Postoperative pain in children is usually undertreated because of their inability to complain. While several pain assessment scales have been developed, they have shortcomings such as subjectivity and being observer-dependent. This study aimed to assess the validity of the perfusion index as an objective measure of postoperative pain in children undergoing adenotonsillectomy. Children aged 3-7 years were enrolled. The Children's Hospital of Eastern Ontario Scale (CHEOPS) was used to assess postoperative pain. The perfusion index was measured at the same time intervals as CHEOPS. The highest CHEOPS before rescue analgesia was administered and CHEOPS when the patients became pain-free were recorded with the corresponding perfusion index. The primary outcome was the correlation between the postoperative CHEOPS and the corresponding postoperative perfusion index. The secondary outcomes were the ability of perfusion index changes to predict the presence of postoperative pain and patients' response to analgesics. The postoperative perfusion index was negatively correlated with CHEOPS at 30 and 90 min postoperatively. The change in the preoperative baseline perfusion index (ΔPI-pre) was moderately correlated with the highest CHEOPS (CHEOPS-1) (r = 0.61, p = 0.001). The change in the postoperative perfusion index (ΔPI-po) was negatively correlated with the change in the CHEOPS (ΔCHEOPS) (r = - 0.53, P = 0.0001). The ΔPI-pre was an excellent predictor of postoperative pain (AUROC 0.83 with 71% sensitivity, 83% specificity, and a cut-off value of ≥ 0.26). The perfusion index is a good objective measure for predicting the presence of postoperative pain in children undergoing adenotonsillectomy under general anesthesia. Trial registration: ClinicalTrials.gov; ID: (NCT03854604) registered on February 2019.

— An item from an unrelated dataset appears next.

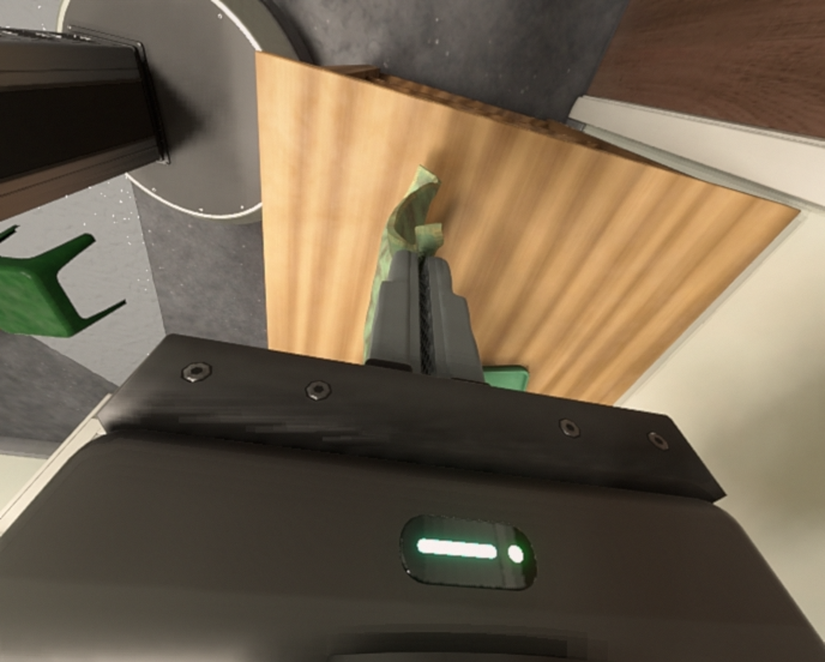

儿童术后疼痛通常因无法诉说而得不到充分治疗。尽管已经开发出几种疼痛评估量表,但它们存在主观性和观察者依赖性等缺点。本研究旨在评估灌注指数作为评估接受腺样体扁桃体切除术的儿童术后疼痛的客观指标的有效性。纳入年龄在 3-7 岁的儿童。使用东安大略儿童医院疼痛评分量表(CHEOPS)评估术后疼痛。同时测量灌注指数。记录使用镇痛补救前最高 CHEOPS 和患者疼痛缓解时的 CHEOPS 及其对应的灌注指数。主要结局是术后 CHEOPS 与相应术后灌注指数之间的相关性。次要结局是灌注指数变化预测术后疼痛的能力和患者对镇痛药的反应。术后灌注指数与术后 30 分钟和 90 分钟的 CHEOPS 呈负相关。术前基础灌注指数变化(ΔPI-pre)与最高 CHEOPS(CHEOPS-1)呈中度相关(r=0.61,p=0.001)。术后灌注指数变化(ΔPI-po)与 CHEOPS 变化呈负相关(r=-0.53,P=0.0001)。ΔPI-pre 是术后疼痛的良好预测指标(AUROC 为 0.83,灵敏度为 71%,特异性为 83%,截断值为≥0.26)。灌注指数是预测全身麻醉下接受腺样体扁桃体切除术的儿童术后疼痛的良好客观指标。试验注册:ClinicalTrials.gov;ID:(NCT03854604)于 2019 年 2 月注册。